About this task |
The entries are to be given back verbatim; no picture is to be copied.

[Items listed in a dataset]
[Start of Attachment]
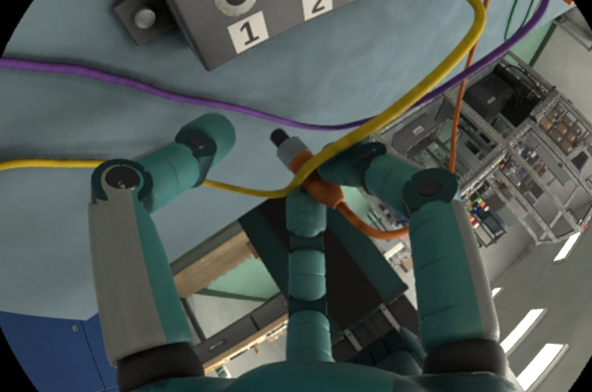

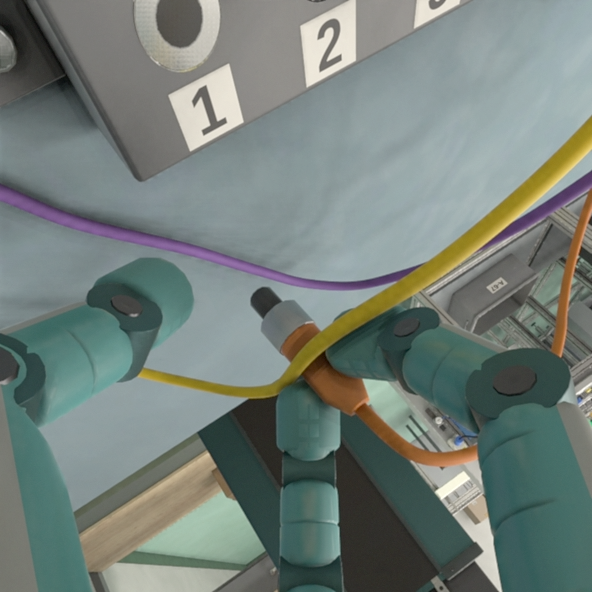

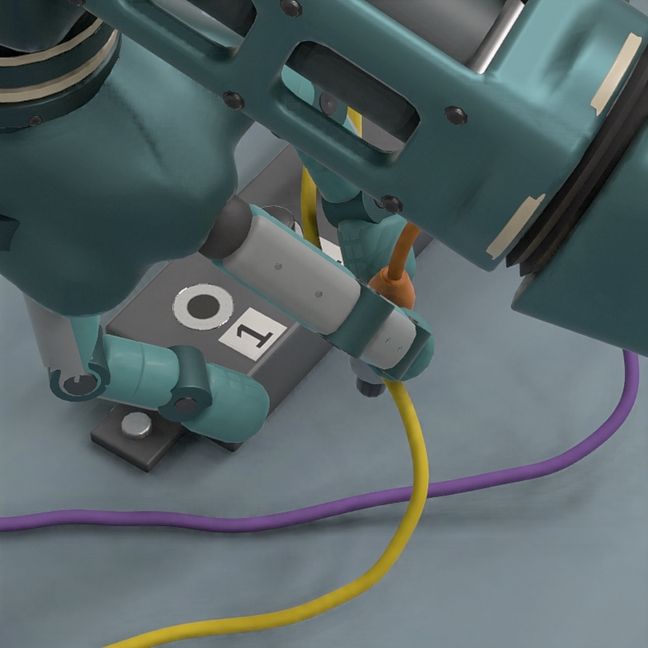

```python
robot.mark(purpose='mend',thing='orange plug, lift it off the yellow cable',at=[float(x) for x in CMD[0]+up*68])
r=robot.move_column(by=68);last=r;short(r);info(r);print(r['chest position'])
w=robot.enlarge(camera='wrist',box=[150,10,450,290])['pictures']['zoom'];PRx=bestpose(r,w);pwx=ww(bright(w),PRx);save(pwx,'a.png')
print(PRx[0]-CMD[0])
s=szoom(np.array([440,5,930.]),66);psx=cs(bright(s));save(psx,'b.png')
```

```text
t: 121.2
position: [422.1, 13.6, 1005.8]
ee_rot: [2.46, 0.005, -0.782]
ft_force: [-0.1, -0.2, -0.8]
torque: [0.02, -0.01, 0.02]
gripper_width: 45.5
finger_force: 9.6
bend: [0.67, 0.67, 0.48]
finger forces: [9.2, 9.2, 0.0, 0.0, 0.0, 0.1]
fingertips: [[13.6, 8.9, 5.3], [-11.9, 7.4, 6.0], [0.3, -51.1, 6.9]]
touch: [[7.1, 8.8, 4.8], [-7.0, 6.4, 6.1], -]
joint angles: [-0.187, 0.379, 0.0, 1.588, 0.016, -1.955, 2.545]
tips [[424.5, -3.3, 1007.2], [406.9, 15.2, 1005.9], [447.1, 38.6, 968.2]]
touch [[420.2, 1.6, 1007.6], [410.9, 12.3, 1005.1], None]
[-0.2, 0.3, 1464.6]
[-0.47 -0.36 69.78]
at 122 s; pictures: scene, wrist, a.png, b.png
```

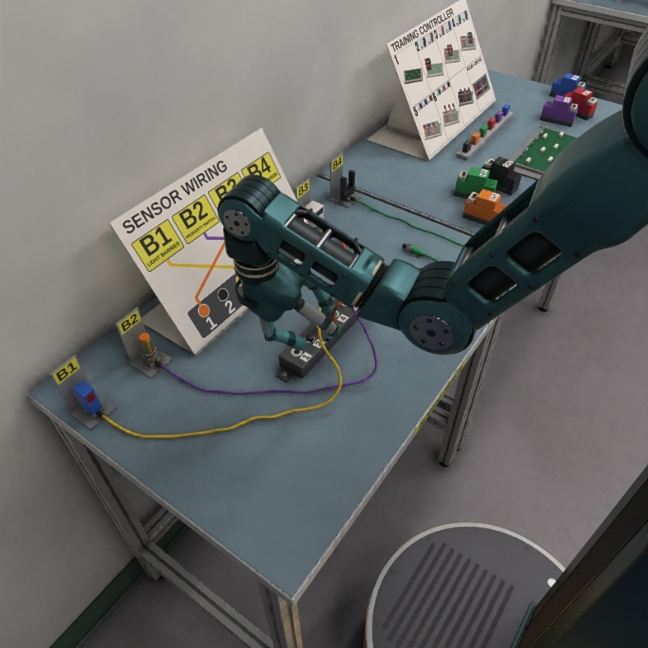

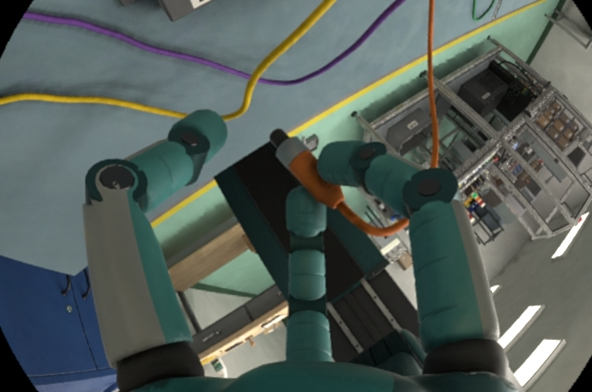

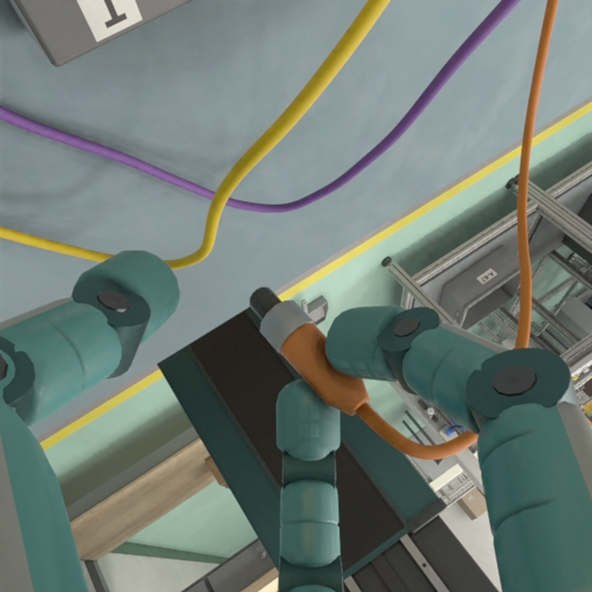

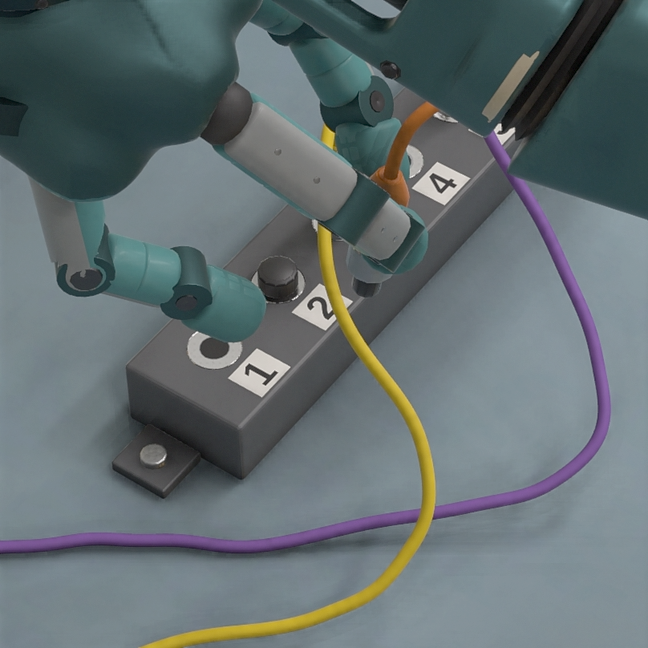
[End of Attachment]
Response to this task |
```python
robot.mark(purpose='mend',thing='orange plug, lift it off the yellow cable',at=[float(x) for x in CMD[0]+up*68])
r=robot.move_column(by=68);last=r;short(r);info(r);print(r['chest position'])
w=robot.enlarge(camera='wrist',box=[150,10,450,290])['pictures']['zoom'];PRx=bestpose(r,w);pwx=ww(bright(w),PRx);save(pwx,'a.png')
print(PRx[0]-CMD[0])
s=szoom(np.array([440,5,930.]),66);psx=cs(bright(s));save(psx,'b.png')
```

```text
t: 121.2
position: [422.1, 13.6, 1005.8]
ee_rot: [2.46, 0.005, -0.782]
ft_force: [-0.1, -0.2, -0.8]
torque: [0.02, -0.01, 0.02]
gripper_width: 45.5
finger_force: 9.6
bend: [0.67, 0.67, 0.48]
finger forces: [9.2, 9.2, 0.0, 0.0, 0.0, 0.1]
fingertips: [[13.6, 8.9, 5.3], [-11.9, 7.4, 6.0], [0.3, -51.1, 6.9]]
touch: [[7.1, 8.8, 4.8], [-7.0, 6.4, 6.1], -]
joint angles: [-0.187, 0.379, 0.0, 1.588, 0.016, -1.955, 2.545]
tips [[424.5, -3.3, 1007.2], [406.9, 15.2, 1005.9], [447.1, 38.6, 968.2]]
touch [[420.2, 1.6, 1007.6], [410.9, 12.3, 1005.1], None]
[-0.2, 0.3, 1464.6]
[-0.47 -0.36 69.78]
at 122 s; pictures: scene, wrist, a.png, b.png
```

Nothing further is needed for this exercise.